La investigación reconvertida en negocio: un problema global
El impacto de la revolución neoliberal en la esfera intelectual se produce a escala global, no es un problema español. Aquí sólo hemos echado gasolina al incendio a base de recortes.
En un reportaje que periódicamente se viraliza entre el profesorado, The Guardian daba testimonio de cómo cada vez más profesores viven en los márgenes de la pobreza. Igualmente, el diario británico ha denunciado el rápido crecimiento de problemas de salud mental, explotación salvaje, y generalización del plagio, entre otras dinámicas, debido a la presión de la competencia desenfrenada para sobrevivir en la academia. También en el New York Times hemos podido leer que lo que ha cambiado en los últimos años “es la aceptación generalizada de las normas del mundo de los negocios por parte de las instituciones académicas, que reorientan su estrategia hacia la mejora de sus balances, pese a su estatus de organizaciones sin ánimo de lucro. Esto ha resultado en la voluntad de cobrar a los estudiantes matrículas cada vez más altas mientras se reducen los costos laborales” y en la adopción de un sistema hipercompetitivo “similar a la estructura de torneo que rige toda nuestra sociedad”.

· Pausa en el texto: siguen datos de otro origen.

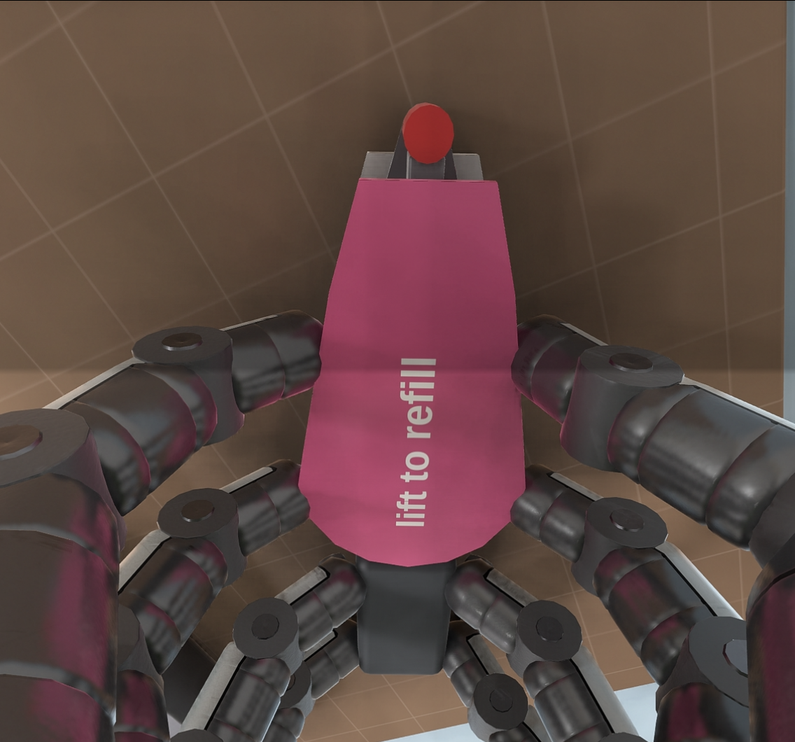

Incluso el decano liberal The Economist criticaba como la dictadura de los ranking obliga a concentrar recursos en la investigación que garantice resultados de alto impacto a corto plazo, olvidando medir la calidad de la docencia, o las investigaciones de incierto resultado y largo aliento, marginando con ello a las ciencias sociales y humanidades. Hemos pasado de ser docentes-investigadores a ser hacedores de publicaciones urgentes, para quienes la docencia representa un peaje que no aporta puntos de cara a la competición. Sin embargo, el conocimiento en el que nos basamos para ello, acumulado a lo largo de los siglos, jamás se hubiera podido producir en un clima como este.

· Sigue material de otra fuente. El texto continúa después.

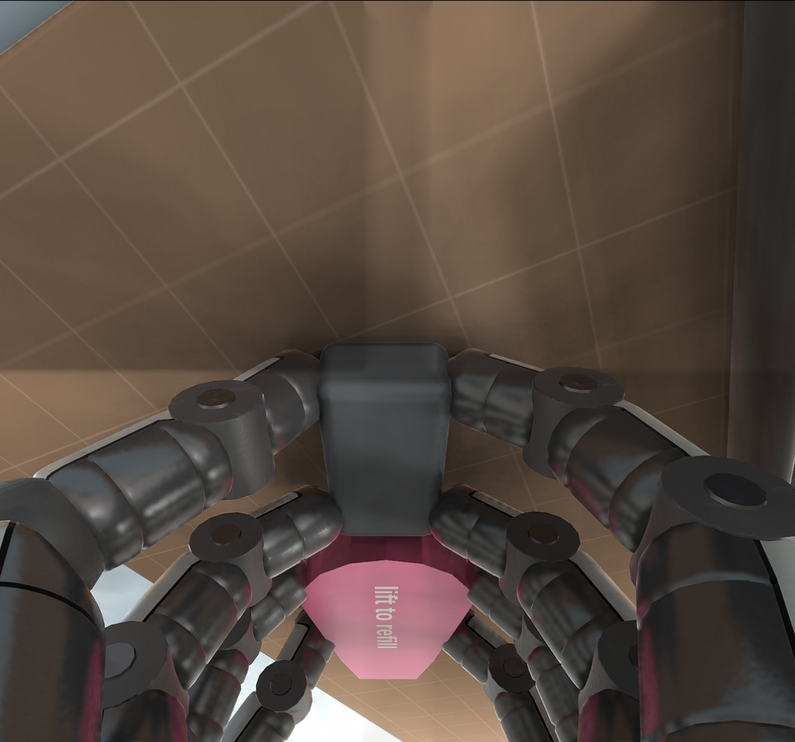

En una carta publicada hace dos años, la Conferencia de Rectores de Universidades Españolas expresaba su “preocupación por las condiciones laborales del Personal Docente e Investigador”, exigiendo la reducción de la temporalidad y otras medidas. La situación, sin embargo, ha empeorado. Según los datos del Ministerio de Educación, la mitad de los profesores universitarios aún no tiene contrato indefinido al llegar a la edad de 50. Toda una vida de interinidad. Al cumplir los 35 años, el 65% son ya doctores, pero sólo uno de cada catorce profesores tiene un contrato estable que le permita, por ejemplo, meterse en una hipoteca razonable. Los sindicatos vienen denunciando además que en torno al 60% de los profesores contratados son asociados, la figura más precaria, que cobran entre 400 y 800 euros mensuales. El orden actual exige al profesor universitario que sea competitivo en una competición global llena de trampas, pero no se le permite que salga de la temporalidad antes de haber trabajado, en promedio, 20 o 25 años en la institución. Tan precarios medios para tan altas expectativas afectan a su actividad intelectual. Primum vivere, deinde philosophari. Esa es la puerta de entrada al imperio de la Razón Precariaque describe Javier López Alós.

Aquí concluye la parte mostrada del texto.